ToastyPotato posted:

Is that horrible auto tune sound a result of the mash up or do those vocals actually sound that terrible?

I was assuming it was artifacts from any time compression or expansion of the regions so they all have the same tempo.

beatlegs
Mar 11, 2001

Rev. Bleech_ posted:

eat poo poo
https://www.youtube.com/watch?v=xvaEJzoaYZk
(gently caress you it's country)

Well Steve Earle is a cool dude anyway, and a big-rear end lefty.

Nyyen
Jun 26, 2005

MACHINE MEN
with MACHINE MINDS
and MACHINE HEARTS
You don't even have to go to far away from the mainstream to get good country. And the messages are far from exclusively rightwing, but the general distrust of authority that runs through the genre is pretty interesting.
https://www.youtube.com/watch?v=2WGu7dEjPsg

Nyyen fucked around with this message at 05:10 on Jan 25, 2016

Star Man
Jun 1, 2008

There's a star maaaaaan
Over the rainbow
poo poo, just listen to John Prine. He's been around since the seventies and just makes fun of right wing lunatics and other things all day long in his music.

Nyyen
Jun 26, 2005

MACHINE MEN
with MACHINE MINDS
and MACHINE HEARTS

Star Man posted:

poo poo, just listen to John Prine. He's been around since the seventies and just makes fun of right wing lunatics and other things all day long in his music.

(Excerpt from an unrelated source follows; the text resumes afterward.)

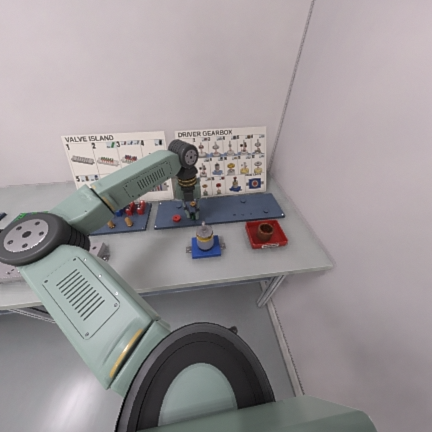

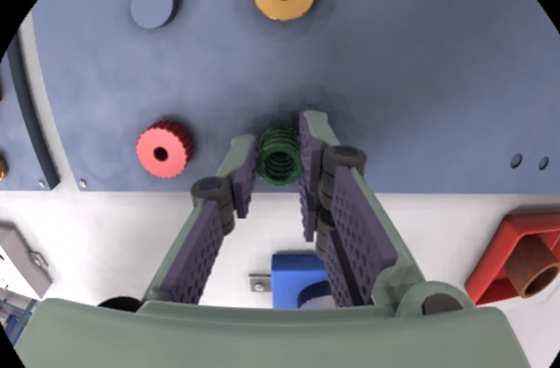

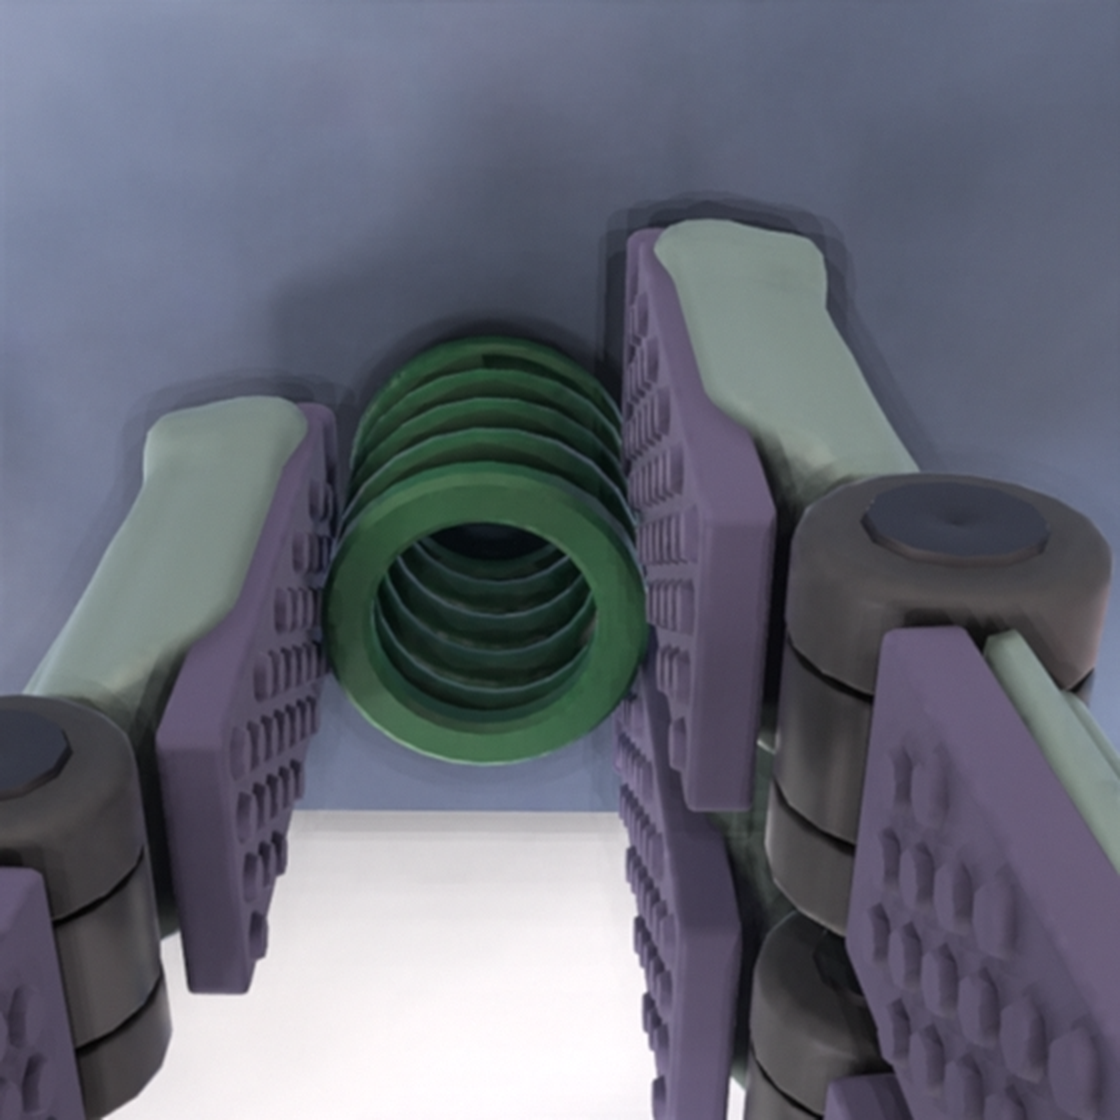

Job Prine never struck me as political. All his songs seem to be about supremely relatable people who remind you of someone you know, and by the end of the song you feel slightly better about the world in a bittersweet sort of way and you don't know why.

He's the Dad Joke of music.

beatlegs
Mar 11, 2001

To me country music is about conservative but decent, humble, goodhearted non-ideological people writing simple but beautiful songs about life that everyone can relate to. Even though people like Steve Earle are great i don't want to hear liberals singing country songs. In other words country music doesn't exist anymore. It's either dumb rah-rah nee-haw party down poo poo or pseudo-country hipster folk music.

Epic High Five
Jun 5, 2004



Star Man posted:

poo poo, just listen to John Prine. He's been around since the seventies and just makes fun of right wing lunatics and other things all day long in his music.

Going to a street concert in Indy umpteen million years ago (Jammin' on Jersey for any old Hoosiers here) and stumbling across a John Prine concert (and specifically Lake Marie) is what turned me around on country/folk :allears:

I've always had a soft spot for singer/songwriters and folk is where a lot of them live.

edit - also Gram Parsons is required listening imho. For real country can be really really good, but it's never on the menu so you have to ask

beatlegs posted:

To me country music is about conservative but decent, humble, goodhearted non-ideological people writing simple but beautiful songs about life that everyone can relate to. Even though people like Steve Earle are great i don't want to hear liberals singing country songs. In other words country music doesn't exist anymore. It's either dumb rah-rah nee-haw party down poo poo or pseudo-country hipster folk music.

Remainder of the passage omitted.